Para el historiador John Lukacs vivimos en un mundo tan definido por el materialismo como por las ideologías. O, lo que es más peculiar, a medida que nos volvemos más materialistas también dependemos más del cúmulo de ideas que nos sustentan. Se trata de lo que los posmodernos definen como discurso o narrativa y que hace que, para algunos, la vida en una democracia consolidada -como la española- sea insoportable; o que el sentimentalismo genere derechos -y, por tanto, realidad-; o que casi se equipare la demoscopia con la moral pública. Son las ideologías las que movilizan la corrección política, las que sustituyen unas creencias por el otras, las que promueven las campañas contra una cosa o su opuesta (antes el tabaco, ahora el azúcar), las que en definitiva cargan de un contenido positivo o negativo las realidades que nos afectan. La paradoja es que, si nos hemos vuelto materialistas, esta materia se nos aparece de un modo simbólico, esto es, espiritualizada.

El último ejemplo de este proceso es el dinero. De la Antigüedad, en la que el valor monetario se asociaba al de algún tipo de metal precioso -ya fuera el oro o la plata-, a la abstracción del papel moneda se ha recorrido un largo camino. Pero ahora una nueva transformación está en marcha y consiste en sustituir los billetes y la calderilla por dinero electrónico, ya sea a través de tarjetas o aplicaciones de móvil. La desaparición del efectivo no resulta un problema técnico sino que depende de decisiones políticas y económicas. Es cuestión de tiempo que se lleve a término de un modo definitivo este cambio y seguramente será dentro de poco.

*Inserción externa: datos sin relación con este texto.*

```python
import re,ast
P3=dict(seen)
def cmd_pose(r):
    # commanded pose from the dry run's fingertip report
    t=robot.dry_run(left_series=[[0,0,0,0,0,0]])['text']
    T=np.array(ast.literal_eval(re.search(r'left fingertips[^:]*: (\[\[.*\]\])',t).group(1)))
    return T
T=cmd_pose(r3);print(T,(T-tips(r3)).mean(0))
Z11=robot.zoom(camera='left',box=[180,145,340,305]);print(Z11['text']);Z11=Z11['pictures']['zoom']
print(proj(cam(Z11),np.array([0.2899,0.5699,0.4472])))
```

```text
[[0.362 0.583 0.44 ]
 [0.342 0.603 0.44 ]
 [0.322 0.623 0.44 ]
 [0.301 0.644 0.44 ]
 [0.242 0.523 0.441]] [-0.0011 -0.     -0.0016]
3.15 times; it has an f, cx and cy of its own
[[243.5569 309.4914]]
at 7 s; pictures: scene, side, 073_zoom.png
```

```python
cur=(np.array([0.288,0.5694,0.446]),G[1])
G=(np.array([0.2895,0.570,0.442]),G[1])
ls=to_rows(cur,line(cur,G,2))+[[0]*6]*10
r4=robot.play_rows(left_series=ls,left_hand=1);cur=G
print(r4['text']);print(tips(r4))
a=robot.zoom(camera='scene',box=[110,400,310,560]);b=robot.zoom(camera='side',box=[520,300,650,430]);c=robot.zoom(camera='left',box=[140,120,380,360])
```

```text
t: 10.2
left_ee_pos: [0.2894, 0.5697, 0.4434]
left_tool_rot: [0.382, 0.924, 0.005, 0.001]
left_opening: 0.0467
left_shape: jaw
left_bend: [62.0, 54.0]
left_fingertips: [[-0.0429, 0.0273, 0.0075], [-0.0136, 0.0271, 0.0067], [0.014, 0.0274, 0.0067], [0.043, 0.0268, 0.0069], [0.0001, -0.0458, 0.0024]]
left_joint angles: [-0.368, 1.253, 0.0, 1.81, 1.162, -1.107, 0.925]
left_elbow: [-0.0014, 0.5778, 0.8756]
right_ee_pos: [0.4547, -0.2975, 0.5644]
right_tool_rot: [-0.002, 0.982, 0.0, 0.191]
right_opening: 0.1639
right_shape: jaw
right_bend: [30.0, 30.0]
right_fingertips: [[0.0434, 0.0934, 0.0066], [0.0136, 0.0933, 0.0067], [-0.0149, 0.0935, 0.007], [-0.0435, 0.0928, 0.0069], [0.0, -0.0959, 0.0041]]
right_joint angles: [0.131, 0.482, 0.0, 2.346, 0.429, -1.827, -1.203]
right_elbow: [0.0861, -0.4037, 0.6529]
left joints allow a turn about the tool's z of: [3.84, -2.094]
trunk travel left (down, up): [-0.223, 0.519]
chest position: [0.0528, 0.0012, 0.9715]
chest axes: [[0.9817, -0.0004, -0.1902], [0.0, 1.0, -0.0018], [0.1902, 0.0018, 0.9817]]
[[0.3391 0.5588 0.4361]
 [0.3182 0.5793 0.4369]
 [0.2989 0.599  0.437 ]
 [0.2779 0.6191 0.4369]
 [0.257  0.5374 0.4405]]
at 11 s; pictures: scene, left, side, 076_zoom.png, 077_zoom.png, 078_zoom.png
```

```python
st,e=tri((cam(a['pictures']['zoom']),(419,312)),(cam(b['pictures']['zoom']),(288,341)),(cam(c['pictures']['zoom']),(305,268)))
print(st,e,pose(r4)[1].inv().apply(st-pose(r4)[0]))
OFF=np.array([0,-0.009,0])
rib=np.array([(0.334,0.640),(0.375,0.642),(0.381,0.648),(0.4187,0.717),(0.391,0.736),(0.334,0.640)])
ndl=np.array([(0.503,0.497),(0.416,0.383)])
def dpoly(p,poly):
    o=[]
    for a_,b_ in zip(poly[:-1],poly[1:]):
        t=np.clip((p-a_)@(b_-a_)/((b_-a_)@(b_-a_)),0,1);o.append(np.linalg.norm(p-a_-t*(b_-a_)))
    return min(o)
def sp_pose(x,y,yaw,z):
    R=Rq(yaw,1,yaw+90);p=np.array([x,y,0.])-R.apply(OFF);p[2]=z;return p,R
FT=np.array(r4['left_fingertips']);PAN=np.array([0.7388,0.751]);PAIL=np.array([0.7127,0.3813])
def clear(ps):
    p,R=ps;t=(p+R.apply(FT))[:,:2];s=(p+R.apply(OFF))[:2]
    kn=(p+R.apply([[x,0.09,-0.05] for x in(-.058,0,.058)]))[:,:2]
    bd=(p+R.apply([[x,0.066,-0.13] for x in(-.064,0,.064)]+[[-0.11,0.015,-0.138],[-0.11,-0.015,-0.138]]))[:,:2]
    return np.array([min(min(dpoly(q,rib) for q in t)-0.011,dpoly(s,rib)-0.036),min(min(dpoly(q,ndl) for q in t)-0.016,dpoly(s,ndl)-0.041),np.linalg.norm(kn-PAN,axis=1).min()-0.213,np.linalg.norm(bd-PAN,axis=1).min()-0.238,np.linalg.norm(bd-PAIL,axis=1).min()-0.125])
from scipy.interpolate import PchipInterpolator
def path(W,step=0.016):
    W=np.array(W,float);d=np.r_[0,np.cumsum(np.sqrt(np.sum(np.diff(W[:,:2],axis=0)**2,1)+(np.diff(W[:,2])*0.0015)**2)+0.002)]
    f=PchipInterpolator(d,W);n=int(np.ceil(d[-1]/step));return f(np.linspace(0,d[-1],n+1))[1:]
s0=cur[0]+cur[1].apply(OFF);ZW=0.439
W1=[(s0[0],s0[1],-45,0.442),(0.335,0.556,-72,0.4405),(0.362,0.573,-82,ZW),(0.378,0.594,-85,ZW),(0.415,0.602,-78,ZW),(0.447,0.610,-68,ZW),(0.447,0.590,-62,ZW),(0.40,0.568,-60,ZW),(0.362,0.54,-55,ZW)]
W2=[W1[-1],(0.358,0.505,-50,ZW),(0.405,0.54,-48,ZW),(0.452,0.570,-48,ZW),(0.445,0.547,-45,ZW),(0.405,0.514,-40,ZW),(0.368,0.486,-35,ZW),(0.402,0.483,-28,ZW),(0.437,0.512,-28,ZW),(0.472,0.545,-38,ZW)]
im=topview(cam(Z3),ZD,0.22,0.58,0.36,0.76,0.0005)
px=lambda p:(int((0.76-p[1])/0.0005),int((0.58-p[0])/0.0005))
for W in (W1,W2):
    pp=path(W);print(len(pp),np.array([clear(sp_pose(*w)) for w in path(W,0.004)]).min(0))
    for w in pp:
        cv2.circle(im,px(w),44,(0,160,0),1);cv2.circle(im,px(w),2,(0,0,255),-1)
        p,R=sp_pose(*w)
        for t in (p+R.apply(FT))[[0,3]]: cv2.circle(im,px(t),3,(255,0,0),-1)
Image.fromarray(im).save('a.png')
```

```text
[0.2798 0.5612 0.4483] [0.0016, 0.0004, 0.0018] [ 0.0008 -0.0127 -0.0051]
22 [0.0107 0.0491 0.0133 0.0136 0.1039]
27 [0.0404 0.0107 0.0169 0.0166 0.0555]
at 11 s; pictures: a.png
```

Las ventajas de una sociedad sin metálico parecen obvias. La primera -no sé si la principal- es la lucha contra el dinero negro y las finanzas opacas. En un reciente ensayo, The Curse of Cash, el economista Kenneth Rogoff observa cómo en su mayor parte el montante en efectivo -especialmente los billetes grandes- lo atesoran las mafias mundiales y las principales redes de blanqueo de capitales, que escapan a la vigilancia del fisco. Cabe pensar que la obligación de utilizar la electrónica para realizar todo tipo de transacción facilitaría el control de las actividades criminales, además de mejorar el estado de las cuentas públicas. En países como los del norte de Europa, este proceso de eliminación del papel moneda se encuentra ya muy avanzado.

No podemos obviar de todas formas el reverso de esta medida, que sería una mayor pérdida de la privacidad. La transparencia absoluta, esa especie de desnudez que se nos vende como garantía de no se sabe muy bien qué, nos convierte en números codificados del Big data. Los smartphones registran cada paso de nuestro día a día; Internet sondea nuestros intereses; las transacciones electrónicas llevan la contabilidad de nuestros lujos y miserias, de nuestros vicios y virtudes. Se dice que cuatro o cinco «me gusta» en Facebook resultan suficientes para trazarnos un perfil psicológico. Es posible que sea así. si nos lo creemos… Pero, en todo caso, este proceso no tiene vuelta atrás: nos convertimos en ideas y en números a medida que dejamos registradas todas y cada una de nuestras actividades. Si la Edad Moderna -que nació hacia el siglo XV y conoció su apogeo con la expansión de la burguesía- se ha caracterizado por una privacidad íntima y recogida, nuestro tiempo refleja el color traslucido de la transparencia. Por supuesto, al ir desnudos perdemos parte de nuestra libertad. Aunque nos creamos lo contrario.